For one reason or another, that sentiment seems gone from our culture. Instead, there's a discussion that seems to fundamentally work in the realm what is fair. I can't speak for everyone, but I know I heard that "life isn't fair" at a very young age. I even tell Simon that when has a tantrum, even if I know he doesn't understand what I mean. The point is that you accept that there isn't a free ride and you do what you can to mitigate any disparity, to the best of your ability.
Now if you want to talk about "the system," it's certainly fair to say that it is not fair. It never has been, and it never will be. That said, I think it's important to have the context that it has been a hell of a lot worse. In the big picture, it wasn't that long ago that black people were expected to sit in the back of the bus, and women couldn't vote. Believe things suck, but by comparison, these are still good times.
So what do you do about things being unfair? Apparently you camp out in public places. I'd be OK with that if these folks organized and built a common voice, well-versed in the issues, but aside from random people throwing up Web sites ranging from solutions like "end capitalism" to more rational desires like "close tax loopholes," it's mostly a bunch of entitlement bitching. You'll never get my support for that. You sure as hell won't get any empathy if your only tactic is to paint hard-working people as evil and greedy.
If it was me steering the discussion, here's what I'd do. First, I'd stop talking about what's fair. Then I'd stop generalizing that anyone doing well is evil or greedy. If you do that, you eliminate the entitlement accusations completely.
At that point, I don't know if there's any point to discussion about what's fair. There are a ton of things you can talk about that would be constructive, at least for the purpose of changing some things that might be unfair. For example, you could talk about closing the gaping loopholes in some corporate taxes. Just be ready to defend yourself when the corporate defender reminds you that the corporation employes thousands of people. You might talk about repealing silly trickle-down tax cuts for rich individuals, or certain shelters that effectively reduce their liability compared to those who can't afford the same arrangements. Again, be prepared to defend negatives.

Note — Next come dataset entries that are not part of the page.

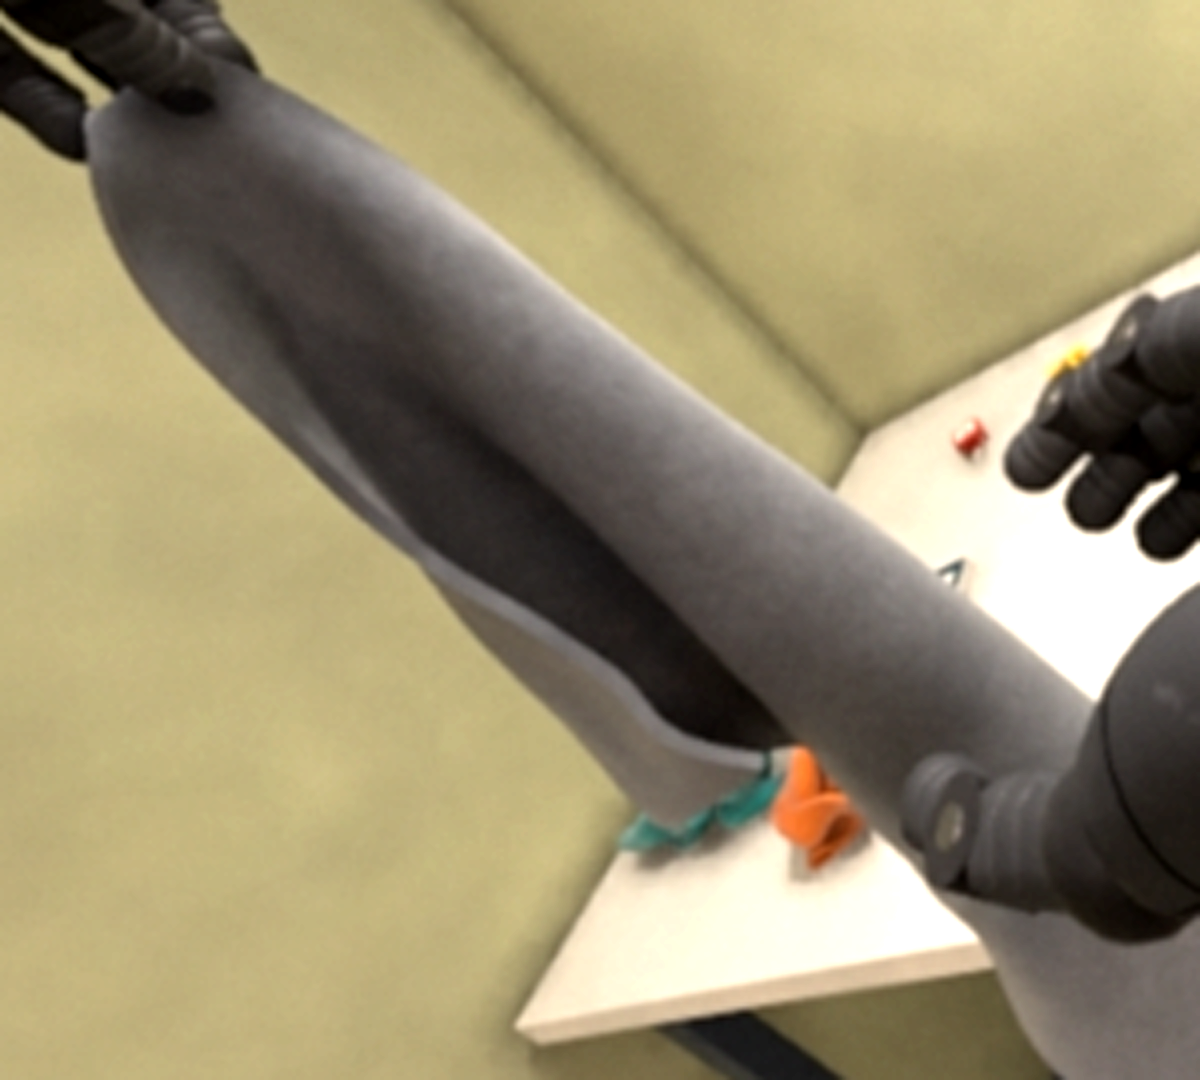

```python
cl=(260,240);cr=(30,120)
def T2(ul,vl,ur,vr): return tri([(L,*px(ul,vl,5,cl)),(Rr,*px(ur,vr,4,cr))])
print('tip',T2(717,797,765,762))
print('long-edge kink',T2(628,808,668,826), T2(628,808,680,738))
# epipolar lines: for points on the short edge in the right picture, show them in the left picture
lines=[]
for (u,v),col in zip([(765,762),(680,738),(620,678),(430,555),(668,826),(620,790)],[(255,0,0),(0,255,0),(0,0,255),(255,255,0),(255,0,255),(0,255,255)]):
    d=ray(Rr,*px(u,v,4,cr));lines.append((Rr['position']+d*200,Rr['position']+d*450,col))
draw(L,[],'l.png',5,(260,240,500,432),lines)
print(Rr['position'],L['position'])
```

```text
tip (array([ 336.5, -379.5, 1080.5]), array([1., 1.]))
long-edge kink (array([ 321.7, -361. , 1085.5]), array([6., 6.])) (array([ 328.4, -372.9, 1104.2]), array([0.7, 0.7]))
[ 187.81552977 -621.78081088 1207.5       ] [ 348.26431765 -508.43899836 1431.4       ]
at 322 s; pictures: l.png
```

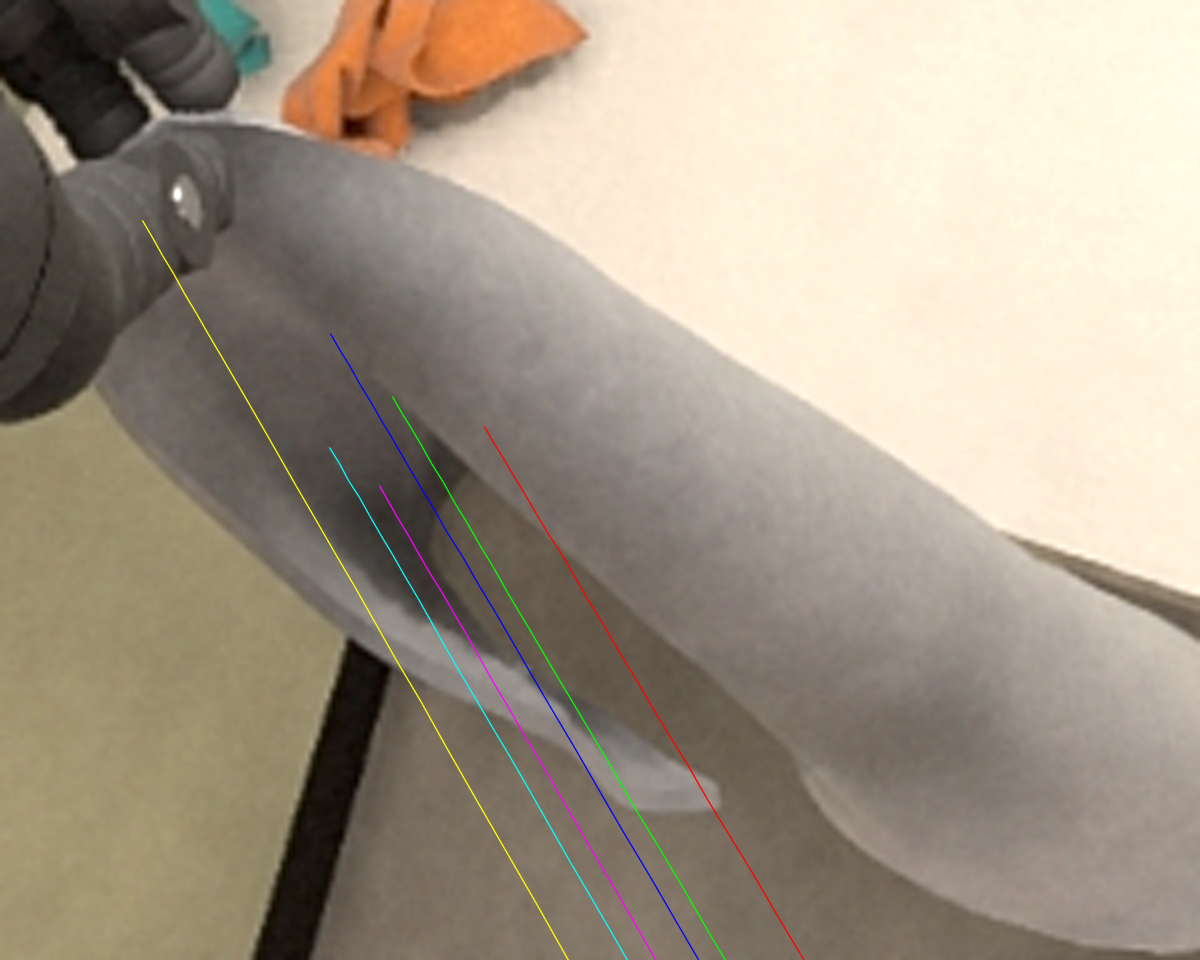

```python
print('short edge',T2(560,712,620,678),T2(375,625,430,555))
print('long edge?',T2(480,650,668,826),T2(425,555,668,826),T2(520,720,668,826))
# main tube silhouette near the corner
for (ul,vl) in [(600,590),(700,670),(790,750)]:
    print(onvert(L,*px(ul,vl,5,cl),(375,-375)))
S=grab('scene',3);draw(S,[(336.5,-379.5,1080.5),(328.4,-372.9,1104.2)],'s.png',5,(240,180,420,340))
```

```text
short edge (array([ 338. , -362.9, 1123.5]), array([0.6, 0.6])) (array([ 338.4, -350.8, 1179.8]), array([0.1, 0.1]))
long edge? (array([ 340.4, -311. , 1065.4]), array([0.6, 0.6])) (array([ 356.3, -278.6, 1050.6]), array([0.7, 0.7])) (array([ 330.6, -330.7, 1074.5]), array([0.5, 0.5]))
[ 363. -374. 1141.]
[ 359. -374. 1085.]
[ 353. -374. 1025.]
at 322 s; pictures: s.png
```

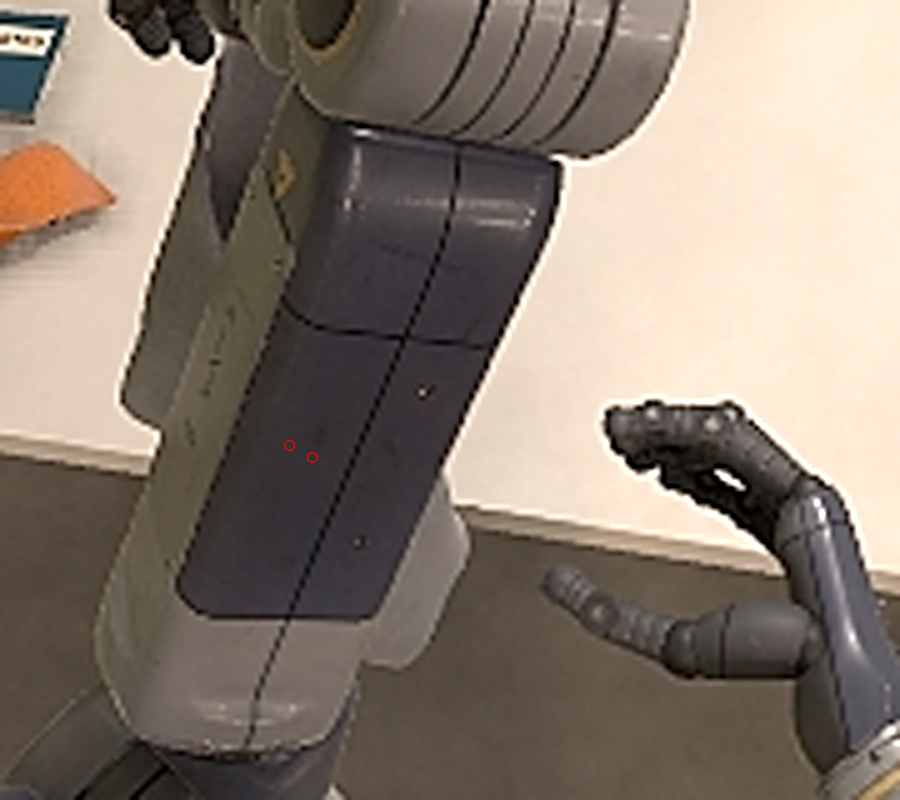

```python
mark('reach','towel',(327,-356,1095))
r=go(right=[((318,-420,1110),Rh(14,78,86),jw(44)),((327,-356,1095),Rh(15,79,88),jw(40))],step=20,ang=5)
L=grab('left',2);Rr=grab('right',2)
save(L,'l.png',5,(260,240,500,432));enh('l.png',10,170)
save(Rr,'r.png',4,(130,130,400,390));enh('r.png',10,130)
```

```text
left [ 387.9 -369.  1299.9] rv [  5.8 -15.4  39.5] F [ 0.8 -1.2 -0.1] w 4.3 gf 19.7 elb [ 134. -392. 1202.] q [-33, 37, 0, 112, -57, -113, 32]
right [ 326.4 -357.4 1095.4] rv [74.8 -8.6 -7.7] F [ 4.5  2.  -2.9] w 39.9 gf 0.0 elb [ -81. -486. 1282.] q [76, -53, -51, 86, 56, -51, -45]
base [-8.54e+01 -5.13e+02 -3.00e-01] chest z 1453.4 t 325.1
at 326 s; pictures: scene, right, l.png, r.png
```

But please, enough with the fairness stuff. If that's your only talking point, you've got nothing. There will be no empathy. Wealth and success are not rights, no matter how loaded you think the dice are. Don't be a crybaby white kid with a degree and no idea what to do next. Figure it out, and while you're doing that, make change by constructively offering solutions that aren't motivated in a "life isn't fair" argument. The rest of us live in the same system, and we're doing the best we can too.